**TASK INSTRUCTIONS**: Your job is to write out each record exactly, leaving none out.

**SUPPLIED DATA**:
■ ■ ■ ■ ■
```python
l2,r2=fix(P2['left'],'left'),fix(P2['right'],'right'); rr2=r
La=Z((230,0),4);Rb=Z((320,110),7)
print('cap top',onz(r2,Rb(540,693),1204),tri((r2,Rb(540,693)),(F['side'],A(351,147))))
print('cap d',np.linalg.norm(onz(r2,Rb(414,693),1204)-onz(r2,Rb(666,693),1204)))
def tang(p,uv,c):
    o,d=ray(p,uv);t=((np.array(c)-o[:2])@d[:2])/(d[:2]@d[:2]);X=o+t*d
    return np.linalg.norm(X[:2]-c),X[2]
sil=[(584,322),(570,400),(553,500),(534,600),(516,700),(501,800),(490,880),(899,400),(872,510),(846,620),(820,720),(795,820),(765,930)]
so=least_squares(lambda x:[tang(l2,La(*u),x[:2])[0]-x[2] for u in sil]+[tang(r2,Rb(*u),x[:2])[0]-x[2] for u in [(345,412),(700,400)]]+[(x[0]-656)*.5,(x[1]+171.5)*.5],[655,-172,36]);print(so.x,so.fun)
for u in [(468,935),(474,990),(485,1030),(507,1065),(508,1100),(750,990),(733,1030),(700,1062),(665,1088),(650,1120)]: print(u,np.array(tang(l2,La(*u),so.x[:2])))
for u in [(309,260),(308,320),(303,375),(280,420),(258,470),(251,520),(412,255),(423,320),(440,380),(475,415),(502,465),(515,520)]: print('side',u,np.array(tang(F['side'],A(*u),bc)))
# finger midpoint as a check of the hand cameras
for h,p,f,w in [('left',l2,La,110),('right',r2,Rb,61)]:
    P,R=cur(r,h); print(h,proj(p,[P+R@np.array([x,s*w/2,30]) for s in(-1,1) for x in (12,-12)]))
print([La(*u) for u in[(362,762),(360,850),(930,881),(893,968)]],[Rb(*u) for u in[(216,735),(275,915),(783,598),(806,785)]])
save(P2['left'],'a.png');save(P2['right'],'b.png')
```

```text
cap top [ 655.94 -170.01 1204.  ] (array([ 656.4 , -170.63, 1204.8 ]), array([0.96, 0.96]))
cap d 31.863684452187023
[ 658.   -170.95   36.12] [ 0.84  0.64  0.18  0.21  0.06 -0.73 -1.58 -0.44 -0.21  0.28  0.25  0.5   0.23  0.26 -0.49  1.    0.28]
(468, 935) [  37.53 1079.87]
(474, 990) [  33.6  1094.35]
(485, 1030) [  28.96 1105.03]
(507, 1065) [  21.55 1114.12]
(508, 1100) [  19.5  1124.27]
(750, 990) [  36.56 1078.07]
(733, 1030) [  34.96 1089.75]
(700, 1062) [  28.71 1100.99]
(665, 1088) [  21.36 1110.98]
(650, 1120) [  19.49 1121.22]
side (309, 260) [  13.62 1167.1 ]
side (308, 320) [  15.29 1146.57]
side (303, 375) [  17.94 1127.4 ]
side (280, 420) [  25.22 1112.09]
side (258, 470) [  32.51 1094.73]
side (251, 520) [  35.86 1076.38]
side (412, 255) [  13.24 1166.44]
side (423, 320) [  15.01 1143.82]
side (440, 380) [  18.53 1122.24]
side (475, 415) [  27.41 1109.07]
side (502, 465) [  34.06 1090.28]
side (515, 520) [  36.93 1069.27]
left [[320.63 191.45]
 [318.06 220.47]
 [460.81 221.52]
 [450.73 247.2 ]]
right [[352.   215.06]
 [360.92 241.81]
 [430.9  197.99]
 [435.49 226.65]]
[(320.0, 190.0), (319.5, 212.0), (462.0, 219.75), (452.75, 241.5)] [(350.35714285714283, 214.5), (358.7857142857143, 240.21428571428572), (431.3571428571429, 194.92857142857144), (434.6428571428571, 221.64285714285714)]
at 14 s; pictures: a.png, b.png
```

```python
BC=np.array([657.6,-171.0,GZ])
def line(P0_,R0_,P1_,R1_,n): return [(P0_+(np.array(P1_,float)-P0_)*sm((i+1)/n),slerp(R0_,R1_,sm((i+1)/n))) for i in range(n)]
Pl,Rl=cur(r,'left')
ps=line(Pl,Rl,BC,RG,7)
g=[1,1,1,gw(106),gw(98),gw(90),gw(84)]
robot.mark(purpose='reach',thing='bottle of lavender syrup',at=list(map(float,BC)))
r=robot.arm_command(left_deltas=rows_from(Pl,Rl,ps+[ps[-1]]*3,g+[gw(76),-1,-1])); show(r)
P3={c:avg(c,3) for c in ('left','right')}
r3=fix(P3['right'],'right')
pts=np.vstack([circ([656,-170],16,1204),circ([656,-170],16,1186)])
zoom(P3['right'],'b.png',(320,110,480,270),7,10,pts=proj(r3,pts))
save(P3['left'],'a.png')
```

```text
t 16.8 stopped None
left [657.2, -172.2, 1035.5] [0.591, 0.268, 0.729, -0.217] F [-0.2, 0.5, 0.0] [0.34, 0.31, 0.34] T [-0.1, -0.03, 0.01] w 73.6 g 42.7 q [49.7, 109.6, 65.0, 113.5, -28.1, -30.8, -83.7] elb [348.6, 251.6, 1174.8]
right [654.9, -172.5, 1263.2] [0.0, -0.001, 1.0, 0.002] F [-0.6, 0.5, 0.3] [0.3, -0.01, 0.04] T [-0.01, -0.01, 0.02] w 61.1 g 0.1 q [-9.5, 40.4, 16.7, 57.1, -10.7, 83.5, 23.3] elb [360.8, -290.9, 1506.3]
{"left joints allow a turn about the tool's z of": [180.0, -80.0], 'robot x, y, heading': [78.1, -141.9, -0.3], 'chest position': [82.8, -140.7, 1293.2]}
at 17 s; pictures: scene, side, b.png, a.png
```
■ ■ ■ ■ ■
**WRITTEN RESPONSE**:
```python
l2,r2=fix(P2['left'],'left'),fix(P2['right'],'right'); rr2=r
La=Z((230,0),4);Rb=Z((320,110),7)
print('cap top',onz(r2,Rb(540,693),1204),tri((r2,Rb(540,693)),(F['side'],A(351,147))))
print('cap d',np.linalg.norm(onz(r2,Rb(414,693),1204)-onz(r2,Rb(666,693),1204)))
def tang(p,uv,c):
    o,d=ray(p,uv);t=((np.array(c)-o[:2])@d[:2])/(d[:2]@d[:2]);X=o+t*d
    return np.linalg.norm(X[:2]-c),X[2]
sil=[(584,322),(570,400),(553,500),(534,600),(516,700),(501,800),(490,880),(899,400),(872,510),(846,620),(820,720),(795,820),(765,930)]
so=least_squares(lambda x:[tang(l2,La(*u),x[:2])[0]-x[2] for u in sil]+[tang(r2,Rb(*u),x[:2])[0]-x[2] for u in [(345,412),(700,400)]]+[(x[0]-656)*.5,(x[1]+171.5)*.5],[655,-172,36]);print(so.x,so.fun)
for u in [(468,935),(474,990),(485,1030),(507,1065),(508,1100),(750,990),(733,1030),(700,1062),(665,1088),(650,1120)]: print(u,np.array(tang(l2,La(*u),so.x[:2])))
for u in [(309,260),(308,320),(303,375),(280,420),(258,470),(251,520),(412,255),(423,320),(440,380),(475,415),(502,465),(515,520)]: print('side',u,np.array(tang(F['side'],A(*u),bc)))
# finger midpoint as a check of the hand cameras
for h,p,f,w in [('left',l2,La,110),('right',r2,Rb,61)]:
    P,R=cur(r,h); print(h,proj(p,[P+R@np.array([x,s*w/2,30]) for s in(-1,1) for x in (12,-12)]))
print([La(*u) for u in[(362,762),(360,850),(930,881),(893,968)]],[Rb(*u) for u in[(216,735),(275,915),(783,598),(806,785)]])
save(P2['left'],'a.png');save(P2['right'],'b.png')
```

```text
cap top [ 655.94 -170.01 1204.  ] (array([ 656.4 , -170.63, 1204.8 ]), array([0.96, 0.96]))
cap d 31.863684452187023
[ 658.   -170.95   36.12] [ 0.84  0.64  0.18  0.21  0.06 -0.73 -1.58 -0.44 -0.21  0.28  0.25  0.5   0.23  0.26 -0.49  1.    0.28]
(468, 935) [  37.53 1079.87]
(474, 990) [  33.6  1094.35]
(485, 1030) [  28.96 1105.03]
(507, 1065) [  21.55 1114.12]
(508, 1100) [  19.5  1124.27]
(750, 990) [  36.56 1078.07]
(733, 1030) [  34.96 1089.75]
(700, 1062) [  28.71 1100.99]
(665, 1088) [  21.36 1110.98]
(650, 1120) [  19.49 1121.22]
side (309, 260) [  13.62 1167.1 ]
side (308, 320) [  15.29 1146.57]
side (303, 375) [  17.94 1127.4 ]
side (280, 420) [  25.22 1112.09]
side (258, 470) [  32.51 1094.73]
side (251, 520) [  35.86 1076.38]
side (412, 255) [  13.24 1166.44]
side (423, 320) [  15.01 1143.82]
side (440, 380) [  18.53 1122.24]
side (475, 415) [  27.41 1109.07]
side (502, 465) [  34.06 1090.28]
side (515, 520) [  36.93 1069.27]
left [[320.63 191.45]
 [318.06 220.47]
 [460.81 221.52]
 [450.73 247.2 ]]
right [[352.   215.06]
 [360.92 241.81]
 [430.9  197.99]
 [435.49 226.65]]
[(320.0, 190.0), (319.5, 212.0), (462.0, 219.75), (452.75, 241.5)] [(350.35714285714283, 214.5), (358.7857142857143, 240.21428571428572), (431.3571428571429, 194.92857142857144), (434.6428571428571, 221.64285714285714)]
at 14 s; pictures: a.png, b.png
```

```python
BC=np.array([657.6,-171.0,GZ])
def line(P0_,R0_,P1_,R1_,n): return [(P0_+(np.array(P1_,float)-P0_)*sm((i+1)/n),slerp(R0_,R1_,sm((i+1)/n))) for i in range(n)]
Pl,Rl=cur(r,'left')
ps=line(Pl,Rl,BC,RG,7)
g=[1,1,1,gw(106),gw(98),gw(90),gw(84)]
robot.mark(purpose='reach',thing='bottle of lavender syrup',at=list(map(float,BC)))
r=robot.arm_command(left_deltas=rows_from(Pl,Rl,ps+[ps[-1]]*3,g+[gw(76),-1,-1])); show(r)
P3={c:avg(c,3) for c in ('left','right')}
r3=fix(P3['right'],'right')
pts=np.vstack([circ([656,-170],16,1204),circ([656,-170],16,1186)])
zoom(P3['right'],'b.png',(320,110,480,270),7,10,pts=proj(r3,pts))
save(P3['left'],'a.png')
```

```text
t 16.8 stopped None
left [657.2, -172.2, 1035.5] [0.591, 0.268, 0.729, -0.217] F [-0.2, 0.5, 0.0] [0.34, 0.31, 0.34] T [-0.1, -0.03, 0.01] w 73.6 g 42.7 q [49.7, 109.6, 65.0, 113.5, -28.1, -30.8, -83.7] elb [348.6, 251.6, 1174.8]
right [654.9, -172.5, 1263.2] [0.0, -0.001, 1.0, 0.002] F [-0.6, 0.5, 0.3] [0.3, -0.01, 0.04] T [-0.01, -0.01, 0.02] w 61.1 g 0.1 q [-9.5, 40.4, 16.7, 57.1, -10.7, 83.5, 23.3] elb [360.8, -290.9, 1506.3]
{"left joints allow a turn about the tool's z of": [180.0, -80.0], 'robot x, y, heading': [78.1, -141.9, -0.3], 'chest position': [82.8, -140.7, 1293.2]}
at 17 s; pictures: scene, side, b.png, a.png
```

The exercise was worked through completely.